What is Factoring?
Factoring is a financing arrangement in which a business sells its accounts receivable (invoices) to a third party (the factor) at a discount in exchange for immediate cash. The factor then collects the full amount from the customers. Factoring can be recourse (the seller bears the credit risk) or non-recourse (the factor bears it).
How It Works
- Business sells goods or services and generates invoices.
- Business assigns the invoices to a factor at an agreed discount (typically 1-5%).
- Factor advances 70-90% of invoice value immediately.
- Factor collects the invoice from the customer at maturity.

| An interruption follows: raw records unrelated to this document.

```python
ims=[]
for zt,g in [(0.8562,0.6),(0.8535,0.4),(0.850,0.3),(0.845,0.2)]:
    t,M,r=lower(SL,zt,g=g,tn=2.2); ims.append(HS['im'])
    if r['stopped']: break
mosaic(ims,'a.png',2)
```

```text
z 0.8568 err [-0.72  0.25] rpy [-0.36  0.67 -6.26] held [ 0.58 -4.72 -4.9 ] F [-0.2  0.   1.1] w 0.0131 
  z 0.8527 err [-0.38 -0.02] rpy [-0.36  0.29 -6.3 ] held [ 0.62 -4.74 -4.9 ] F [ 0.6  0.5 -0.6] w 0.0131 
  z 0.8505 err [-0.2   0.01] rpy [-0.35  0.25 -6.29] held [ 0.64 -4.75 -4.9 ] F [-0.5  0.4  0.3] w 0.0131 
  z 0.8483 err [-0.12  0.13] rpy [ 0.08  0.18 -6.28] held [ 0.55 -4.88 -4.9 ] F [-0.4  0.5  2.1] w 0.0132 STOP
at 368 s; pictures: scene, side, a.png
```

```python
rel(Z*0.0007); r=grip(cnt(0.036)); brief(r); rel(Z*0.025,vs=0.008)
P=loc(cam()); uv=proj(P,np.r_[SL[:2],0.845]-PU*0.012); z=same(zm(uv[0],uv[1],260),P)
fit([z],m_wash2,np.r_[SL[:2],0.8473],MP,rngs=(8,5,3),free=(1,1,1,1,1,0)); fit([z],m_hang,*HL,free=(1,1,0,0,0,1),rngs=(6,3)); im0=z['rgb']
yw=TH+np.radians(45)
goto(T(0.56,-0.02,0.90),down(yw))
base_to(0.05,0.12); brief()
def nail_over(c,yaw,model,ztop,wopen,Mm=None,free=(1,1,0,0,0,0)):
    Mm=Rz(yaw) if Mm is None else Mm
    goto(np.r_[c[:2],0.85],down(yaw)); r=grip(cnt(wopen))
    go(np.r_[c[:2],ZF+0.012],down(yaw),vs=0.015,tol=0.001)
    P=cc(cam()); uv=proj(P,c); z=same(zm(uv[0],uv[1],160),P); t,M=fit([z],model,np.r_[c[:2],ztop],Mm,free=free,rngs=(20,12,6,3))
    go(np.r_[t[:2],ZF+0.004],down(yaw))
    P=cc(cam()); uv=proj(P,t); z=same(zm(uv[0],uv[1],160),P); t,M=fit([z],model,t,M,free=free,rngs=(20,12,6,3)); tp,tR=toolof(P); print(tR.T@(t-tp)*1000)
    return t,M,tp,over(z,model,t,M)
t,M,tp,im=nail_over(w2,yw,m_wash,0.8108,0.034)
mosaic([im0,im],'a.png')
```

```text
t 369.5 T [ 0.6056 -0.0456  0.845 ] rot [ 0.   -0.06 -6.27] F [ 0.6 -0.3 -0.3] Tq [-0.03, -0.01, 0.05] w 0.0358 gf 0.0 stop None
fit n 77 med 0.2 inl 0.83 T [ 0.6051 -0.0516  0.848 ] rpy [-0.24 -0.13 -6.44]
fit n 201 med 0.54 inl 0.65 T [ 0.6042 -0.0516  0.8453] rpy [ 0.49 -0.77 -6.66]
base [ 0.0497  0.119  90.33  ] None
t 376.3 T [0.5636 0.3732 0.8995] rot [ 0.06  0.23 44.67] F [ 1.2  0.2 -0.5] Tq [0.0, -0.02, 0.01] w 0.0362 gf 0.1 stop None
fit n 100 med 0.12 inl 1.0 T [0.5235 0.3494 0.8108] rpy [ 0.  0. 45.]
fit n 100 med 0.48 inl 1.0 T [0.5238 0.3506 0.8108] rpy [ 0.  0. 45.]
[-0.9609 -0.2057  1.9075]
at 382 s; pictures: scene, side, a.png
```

- Factor remits the balance to the business after deducting fees.
Saudi Context
SAMA-regulated factoring providers and Saudi banks (Al Rajhi, SNB, Riyad, ANB) offer factoring and invoice financing to Saudi SMEs and mid-corporates, particularly in trading, contracting, and manufacturing where customer payment cycles can exceed 90 days. Kafalah’s invoice financing program guarantees a portion of factoring lines for qualifying SMEs. ZATCA’s e-invoicing creates structured invoice data that streamlines factor onboarding.
Example
A contractor has SAR 10 million in invoices receivable from a government customer, payable in 90 days. A factor advances 85% (SAR 8.5 million) immediately at a 3% discount and SAR 50,000 service fee. After 90 days the factor collects SAR 10 million and remits SAR 1.15 million to the contractor (10m – 8.5m advanced – 0.3m discount – 0.05m fee).